On 14 February 2023, Association of the Luxembourg Fund Industry (ALFI) commented on upcoming trilogue negotiations concerning the Alternative Investment Fund Managers Directive (AIFMD) review.
The European Parliament published a decision to enter into inter-institutional negotiations on the AIFMD review on 13 February 2023. ALFI recalls that the AIFMD is a global European success story that is to be preserved and further developed. As voiced at many occasions, after the European Commission released its consultation in September 2020 any amendments should be targeted to satisfy demonstrable needs of improvement. The nature of the directive as a manager framework should not be put into question, and any alignment of the Undertakings for Collective Investment in Transferable Securities Directive (UCITSD) with the AIFMD should be strictly limited to situations where a misalignment could not be justified or would even cause issues to the industry and/or investors.
Concerning delegation, its merits are not called into question and have been confirmed by the targeted approach of the Commission in its proposal for a directive, as well as by the position of the Council in June 2022. However, there are divergent views on how regulators should be enabled to have a clear picture on delegation arrangements concluded by AIFMs and UCITS management companies.
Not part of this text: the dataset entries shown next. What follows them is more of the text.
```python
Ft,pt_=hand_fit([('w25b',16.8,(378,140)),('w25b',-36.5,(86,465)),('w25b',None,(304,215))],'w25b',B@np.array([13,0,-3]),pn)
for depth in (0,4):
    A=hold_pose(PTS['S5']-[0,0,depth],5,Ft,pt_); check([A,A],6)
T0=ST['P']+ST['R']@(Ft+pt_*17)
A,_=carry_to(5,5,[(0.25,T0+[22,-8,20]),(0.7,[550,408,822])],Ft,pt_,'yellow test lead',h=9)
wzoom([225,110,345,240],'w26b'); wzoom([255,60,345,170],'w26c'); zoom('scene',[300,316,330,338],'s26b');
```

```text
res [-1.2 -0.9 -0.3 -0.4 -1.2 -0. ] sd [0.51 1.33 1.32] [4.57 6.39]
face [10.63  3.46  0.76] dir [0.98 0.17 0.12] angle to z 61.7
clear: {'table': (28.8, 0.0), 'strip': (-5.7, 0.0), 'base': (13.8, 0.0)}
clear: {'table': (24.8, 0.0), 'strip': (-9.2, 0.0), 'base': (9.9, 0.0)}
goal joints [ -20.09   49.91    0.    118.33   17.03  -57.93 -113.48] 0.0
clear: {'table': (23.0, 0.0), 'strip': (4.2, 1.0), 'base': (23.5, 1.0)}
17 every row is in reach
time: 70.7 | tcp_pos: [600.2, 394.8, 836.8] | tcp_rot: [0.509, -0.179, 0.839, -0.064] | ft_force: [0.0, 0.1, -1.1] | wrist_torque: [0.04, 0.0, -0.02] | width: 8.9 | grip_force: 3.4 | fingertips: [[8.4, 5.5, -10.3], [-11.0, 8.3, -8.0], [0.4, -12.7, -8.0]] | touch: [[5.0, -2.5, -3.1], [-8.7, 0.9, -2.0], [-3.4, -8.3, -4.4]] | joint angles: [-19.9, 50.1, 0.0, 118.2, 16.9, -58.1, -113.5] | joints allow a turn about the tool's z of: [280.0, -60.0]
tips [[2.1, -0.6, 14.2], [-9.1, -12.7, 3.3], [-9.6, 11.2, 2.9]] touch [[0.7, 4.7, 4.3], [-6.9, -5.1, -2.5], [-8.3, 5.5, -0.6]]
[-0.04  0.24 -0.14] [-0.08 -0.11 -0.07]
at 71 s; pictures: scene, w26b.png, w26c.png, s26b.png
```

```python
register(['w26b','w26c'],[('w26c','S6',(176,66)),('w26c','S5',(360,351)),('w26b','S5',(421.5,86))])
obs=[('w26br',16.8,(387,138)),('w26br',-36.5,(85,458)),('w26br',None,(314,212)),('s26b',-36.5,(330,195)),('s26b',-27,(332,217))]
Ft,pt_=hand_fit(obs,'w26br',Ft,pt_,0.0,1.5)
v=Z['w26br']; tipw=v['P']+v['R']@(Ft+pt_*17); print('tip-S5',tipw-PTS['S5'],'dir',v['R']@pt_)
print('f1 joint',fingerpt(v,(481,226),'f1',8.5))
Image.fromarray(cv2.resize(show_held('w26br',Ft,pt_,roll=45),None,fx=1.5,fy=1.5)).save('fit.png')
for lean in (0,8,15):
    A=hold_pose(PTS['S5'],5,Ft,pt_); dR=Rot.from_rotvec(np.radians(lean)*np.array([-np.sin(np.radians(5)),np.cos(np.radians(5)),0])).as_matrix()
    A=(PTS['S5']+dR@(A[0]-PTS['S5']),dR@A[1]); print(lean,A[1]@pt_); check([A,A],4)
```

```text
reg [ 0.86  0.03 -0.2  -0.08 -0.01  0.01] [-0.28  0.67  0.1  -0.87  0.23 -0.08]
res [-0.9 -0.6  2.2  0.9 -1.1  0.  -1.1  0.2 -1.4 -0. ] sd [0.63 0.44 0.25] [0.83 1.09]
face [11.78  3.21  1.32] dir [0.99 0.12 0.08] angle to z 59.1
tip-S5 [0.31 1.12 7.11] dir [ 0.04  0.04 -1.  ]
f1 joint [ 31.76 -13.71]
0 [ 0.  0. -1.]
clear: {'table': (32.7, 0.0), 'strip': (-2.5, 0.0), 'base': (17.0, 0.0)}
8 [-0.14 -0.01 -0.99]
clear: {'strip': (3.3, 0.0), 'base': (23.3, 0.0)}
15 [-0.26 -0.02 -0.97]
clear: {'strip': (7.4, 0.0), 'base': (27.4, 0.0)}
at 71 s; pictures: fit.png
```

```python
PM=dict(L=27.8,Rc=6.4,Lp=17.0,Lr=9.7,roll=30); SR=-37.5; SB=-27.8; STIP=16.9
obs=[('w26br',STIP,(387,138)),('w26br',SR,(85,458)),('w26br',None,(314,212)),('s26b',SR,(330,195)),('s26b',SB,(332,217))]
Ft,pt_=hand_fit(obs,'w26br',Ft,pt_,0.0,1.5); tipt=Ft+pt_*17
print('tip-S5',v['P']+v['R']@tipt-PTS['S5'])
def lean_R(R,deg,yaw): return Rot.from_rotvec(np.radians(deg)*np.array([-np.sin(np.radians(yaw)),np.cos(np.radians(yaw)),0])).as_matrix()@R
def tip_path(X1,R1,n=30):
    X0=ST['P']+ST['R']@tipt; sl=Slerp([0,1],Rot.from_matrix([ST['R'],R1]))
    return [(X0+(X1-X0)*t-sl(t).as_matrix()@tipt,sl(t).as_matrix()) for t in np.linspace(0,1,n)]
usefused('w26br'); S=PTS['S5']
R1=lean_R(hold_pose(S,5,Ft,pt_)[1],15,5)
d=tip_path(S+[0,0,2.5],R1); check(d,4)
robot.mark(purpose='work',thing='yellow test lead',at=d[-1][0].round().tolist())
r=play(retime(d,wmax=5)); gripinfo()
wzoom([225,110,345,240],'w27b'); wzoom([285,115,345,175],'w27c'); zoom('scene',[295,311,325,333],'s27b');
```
ALFI believes that this need could be addressed by expanding the information required as per the managers’ authorisation application file, supplemented by an obligation to notify material changes to the national competent authority (NCA).
Liquidity Management Tools (LMTs) are undoubtedly needed to overcome situations of liquidity stress under normal or deteriorated financial market conditions. However, it is unusual to focus only on one or two tools as suggested by the Commission. Fund managers normally provide a toolkit of LMTs and then choose the appropriate one for each circumstance. Given that the characteristics and use of LMTs are diverse and stress situations vary in terms of length or intensity, a maximum of liberty should be granted to the AIFM or UCITS management company.
The introduction of rules on loan-originating AIFs is contrary to the nature of the AIFMD that should remain a directive governing managers and not directly the products. Moreover, ALFI is not aware of facts evidencing the need to introduce restrictive rules and specific requirements vis-à-vis loan originating funds in the AIFMD. In particular, restricting the possibility for debt funds to qualify as open-ended funds would be detrimental to this successful sector of the industry contributing positively to the financing of the real economy. The important business of microfinance/impact/sustainable funds would also be at risk. Imposing a cap on leverage would limit the ability to hedge risks via derivatives. A qualitative limit, based on the AIFM’s assessment and responsibility, would better address the various risks at stake.
Concentrated markets that lack a competitive supply of depositary services, competent authorities should be able to allow, subject to specified conditions and further to a case-by-case assessment, depositary services to be procured in other Member States. However, such an exemption from the general rule should, in ALFI’s opinion, in no way indirectly lead to the introduction of a depositary passport. A passport for depositaries would add new risks of overlapping existing rules to be complied with by industry players which are already subject to a high level of regulatory scrutiny. The depositary in the home country is a stable and valuable point of contact for the regulator, who helps the proper implementation of the AIFMD’s requirements and thereby protects investors.
Finally, allowing the marketing of AIFs to semi-professional investors, provided certain conditions are met, would meet an existing demand. While it is well understood that retail investors need enhanced protection, excluding sophisticated investors from potentially high-performing products is not targeted towards a true Capital Markets Union. Similar concepts already available in some Member States work well, and MiFID provides safeguards in terms of appropriateness and suitability.